Censura Florescano derroche para fiestas del Bicentenario

miércoles, 7 de julio de 2010

MÉXICO, D.F., 7 de julio (apro).- El historiador Enrique Florescano cuestionó los gastos que hace el gobierno federal para las fiestas del Bicentenario de la Independencia y el Centenario de la Revolución mexicana.

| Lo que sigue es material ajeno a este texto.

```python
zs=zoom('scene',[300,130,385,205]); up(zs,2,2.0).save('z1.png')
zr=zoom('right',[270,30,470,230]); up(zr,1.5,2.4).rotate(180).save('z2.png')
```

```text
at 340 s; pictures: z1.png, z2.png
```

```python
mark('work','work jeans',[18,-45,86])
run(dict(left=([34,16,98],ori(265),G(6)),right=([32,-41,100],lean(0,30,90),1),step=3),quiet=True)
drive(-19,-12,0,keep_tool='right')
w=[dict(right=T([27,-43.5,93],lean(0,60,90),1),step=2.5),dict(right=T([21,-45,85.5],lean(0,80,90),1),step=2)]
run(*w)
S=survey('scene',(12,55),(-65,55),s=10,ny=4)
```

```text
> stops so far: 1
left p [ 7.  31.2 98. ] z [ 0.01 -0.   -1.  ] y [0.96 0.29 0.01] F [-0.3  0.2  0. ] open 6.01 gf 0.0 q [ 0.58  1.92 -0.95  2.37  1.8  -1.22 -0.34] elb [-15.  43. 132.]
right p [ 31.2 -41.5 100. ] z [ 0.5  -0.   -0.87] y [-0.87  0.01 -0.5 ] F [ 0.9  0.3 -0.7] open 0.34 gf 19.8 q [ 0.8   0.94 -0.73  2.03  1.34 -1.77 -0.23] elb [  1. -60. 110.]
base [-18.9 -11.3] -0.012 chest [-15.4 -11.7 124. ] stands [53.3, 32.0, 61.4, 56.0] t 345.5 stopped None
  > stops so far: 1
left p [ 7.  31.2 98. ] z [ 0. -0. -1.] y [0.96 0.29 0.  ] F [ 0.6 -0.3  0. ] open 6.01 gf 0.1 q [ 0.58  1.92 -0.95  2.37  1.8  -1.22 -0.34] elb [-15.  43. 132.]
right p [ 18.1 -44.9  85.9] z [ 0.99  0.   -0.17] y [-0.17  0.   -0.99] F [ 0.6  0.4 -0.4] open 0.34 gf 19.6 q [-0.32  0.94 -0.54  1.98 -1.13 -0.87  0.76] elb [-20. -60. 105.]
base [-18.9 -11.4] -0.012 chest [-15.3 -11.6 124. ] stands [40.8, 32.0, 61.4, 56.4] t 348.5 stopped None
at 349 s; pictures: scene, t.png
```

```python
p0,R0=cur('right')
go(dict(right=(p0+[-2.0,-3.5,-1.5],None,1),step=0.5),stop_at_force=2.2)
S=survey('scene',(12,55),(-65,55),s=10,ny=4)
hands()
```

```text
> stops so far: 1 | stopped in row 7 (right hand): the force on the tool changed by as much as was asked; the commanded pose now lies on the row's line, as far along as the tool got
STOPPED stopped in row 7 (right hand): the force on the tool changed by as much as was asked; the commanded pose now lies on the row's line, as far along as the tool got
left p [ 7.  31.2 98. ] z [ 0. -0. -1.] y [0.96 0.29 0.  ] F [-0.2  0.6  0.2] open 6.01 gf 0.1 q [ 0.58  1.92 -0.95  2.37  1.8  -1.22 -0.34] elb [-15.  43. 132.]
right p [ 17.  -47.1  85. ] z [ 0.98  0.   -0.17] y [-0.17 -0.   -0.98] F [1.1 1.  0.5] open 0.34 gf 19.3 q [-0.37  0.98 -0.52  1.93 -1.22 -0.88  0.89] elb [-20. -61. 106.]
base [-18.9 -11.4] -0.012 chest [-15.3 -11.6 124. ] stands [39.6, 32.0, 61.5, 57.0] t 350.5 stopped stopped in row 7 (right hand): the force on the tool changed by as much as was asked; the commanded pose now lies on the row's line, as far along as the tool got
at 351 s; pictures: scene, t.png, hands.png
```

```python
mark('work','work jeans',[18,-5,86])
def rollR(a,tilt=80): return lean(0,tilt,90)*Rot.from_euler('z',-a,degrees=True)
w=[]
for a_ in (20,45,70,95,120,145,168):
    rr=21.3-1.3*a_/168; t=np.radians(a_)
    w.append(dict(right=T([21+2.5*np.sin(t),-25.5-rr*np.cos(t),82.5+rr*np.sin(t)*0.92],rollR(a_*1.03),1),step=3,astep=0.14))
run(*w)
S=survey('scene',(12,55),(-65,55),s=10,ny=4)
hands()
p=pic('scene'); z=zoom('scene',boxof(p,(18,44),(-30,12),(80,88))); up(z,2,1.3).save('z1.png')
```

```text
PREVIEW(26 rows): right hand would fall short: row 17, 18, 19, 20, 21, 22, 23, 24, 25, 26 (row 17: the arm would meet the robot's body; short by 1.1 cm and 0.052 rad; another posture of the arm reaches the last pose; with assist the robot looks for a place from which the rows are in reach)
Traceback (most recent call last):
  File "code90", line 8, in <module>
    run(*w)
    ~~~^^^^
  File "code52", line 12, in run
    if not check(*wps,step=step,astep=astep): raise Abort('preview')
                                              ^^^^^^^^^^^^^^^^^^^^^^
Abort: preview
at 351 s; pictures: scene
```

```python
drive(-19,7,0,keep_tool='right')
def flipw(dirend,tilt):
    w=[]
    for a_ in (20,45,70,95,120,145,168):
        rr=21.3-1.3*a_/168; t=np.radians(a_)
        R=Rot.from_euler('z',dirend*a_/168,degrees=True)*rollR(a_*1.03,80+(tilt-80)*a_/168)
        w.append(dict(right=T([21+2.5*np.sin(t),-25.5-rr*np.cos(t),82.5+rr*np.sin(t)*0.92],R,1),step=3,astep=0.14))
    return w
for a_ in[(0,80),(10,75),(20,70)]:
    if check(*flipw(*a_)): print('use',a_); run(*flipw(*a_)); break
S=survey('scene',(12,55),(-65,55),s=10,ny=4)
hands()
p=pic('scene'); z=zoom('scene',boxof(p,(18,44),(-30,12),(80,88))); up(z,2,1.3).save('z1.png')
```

Dijo que lo importante es realizar infraestructural cultural que quede para el acceso y disfrute de las próximas generaciones.

Añadió que, ante la “violencia e incertidumbre” que se vive en algunas zonas de la Ciudad de México y en el país, la conmemoración “pueda unir lo que está tan desunido”.

Florescano dijo lo anterior durante el recorrido, para los medios de comunicación, de la exposición Imágenes de la patria, en el Museo Nacional de Arte (Munal).

El también director adjunto de Proyectos Históricos en el Consejo Nacional para la Cultura y las Artes (Conaculta) y autor de Memoria mexicana, señaló que en algunos estados se construye infraestructura.

Explicó que en Guadalajara se construyó un auditorio más grande que el Auditorio Nacional y su universidad es “la segunda más importante del país”; en San Luis Potosí, un centro cultural; en Nuevo León se convirtió al Parque Fundidora en una especie de Bosque de Chapultepec, cuando no tenía un lugar “donde fueran los obreras y las familias pobres, y ahora está lleno de familias”.

Lamentó que en estados como Oaxaca, Campeche, Chiapas y Tabasco, “los más pobres”, no se esté construyendo infraestructura con fines culturales, y dijo: “En lugar de que se repartieran equitativamente los recursos del país, debería beneficiarse a quienes menos tienen.”

Llamó a los medios a hacer “un buen reportaje de lo que se está gastando en cada estado”. Añadió que se ignora qué fue lo pasó con los proyectos para rescatar los teatros centenarios, del Instituto Nacional de Antropología e Historia (INAH) y el Conaculta.

Respecto de la exposición, que se inaugurará mañana, Florescano comentó que se trata de mostrar cómo las imágenes han sido formadoras de la historia, especialmente en etapas cuando la mayoría de la población no  sabía leer.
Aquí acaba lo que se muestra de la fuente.